CMS Modernizes Payment Accuracy and Significantly Cuts Spending Waste while Improving Chronic Disease Management for Medicare Beneficiaries

CMS.gov - Press Release 10/31/2025 - CMS Modernizes Payment Accuracy and Significantly Cuts Spending... 

 

excerpts from the above link ~

The Centers for Medicare & Medicaid Services (CMS) is increasing quality of care for Medicare beneficiaries while significantly reducing unnecessary spending and promoting payment accuracy.

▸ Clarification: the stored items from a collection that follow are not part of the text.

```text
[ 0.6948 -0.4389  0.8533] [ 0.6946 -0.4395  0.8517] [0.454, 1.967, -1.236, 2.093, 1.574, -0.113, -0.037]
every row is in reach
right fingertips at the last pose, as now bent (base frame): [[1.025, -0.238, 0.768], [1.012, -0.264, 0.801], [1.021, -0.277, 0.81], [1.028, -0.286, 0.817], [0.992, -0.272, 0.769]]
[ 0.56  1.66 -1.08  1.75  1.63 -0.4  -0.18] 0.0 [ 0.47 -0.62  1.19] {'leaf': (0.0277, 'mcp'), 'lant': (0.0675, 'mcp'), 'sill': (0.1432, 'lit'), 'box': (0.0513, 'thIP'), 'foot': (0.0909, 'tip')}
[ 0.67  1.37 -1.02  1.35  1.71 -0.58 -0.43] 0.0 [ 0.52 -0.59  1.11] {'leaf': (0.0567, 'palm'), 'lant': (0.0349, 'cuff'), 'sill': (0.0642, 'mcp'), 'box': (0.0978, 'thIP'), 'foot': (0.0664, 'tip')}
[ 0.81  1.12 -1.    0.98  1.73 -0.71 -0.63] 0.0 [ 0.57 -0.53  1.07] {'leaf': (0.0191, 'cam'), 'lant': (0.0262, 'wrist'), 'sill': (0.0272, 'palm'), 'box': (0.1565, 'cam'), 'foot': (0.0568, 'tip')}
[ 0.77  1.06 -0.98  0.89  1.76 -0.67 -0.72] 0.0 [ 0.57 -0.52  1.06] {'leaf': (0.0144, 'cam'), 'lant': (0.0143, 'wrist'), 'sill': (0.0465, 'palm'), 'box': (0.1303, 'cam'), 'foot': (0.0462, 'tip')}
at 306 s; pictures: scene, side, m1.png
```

The calendar year (CY) 2026 Medicare Physician Fee Schedule (PFS) final rule advances primary care management through improved quality measures, reduces waste and unnecessary use of skin substitutes, and introduces a new payment model focused on improving care for chronic disease management.

 

Modernizing Payment Accuracy 

In the CY 2026 Physician Fee Schedule (PFS) final rule, CMS is finalizing a modest -2.5% efficiency adjustment to select services to better recognize that some services are likely to become more efficient over time, as compared to time-based services like office visits or behavioral health therapy. The efficiency adjustment targets services that have likely become able to be furnished more efficiently over time but still retain valuations based on outdated assumptions. Examples include surgical procedures, diagnostic imaging interpretation, outpatient interventions, interventional pain management, and orthopedic services. These tend to benefit from technological advancements or standardized workflows that reduce time and resource use, without corresponding payment adjustments.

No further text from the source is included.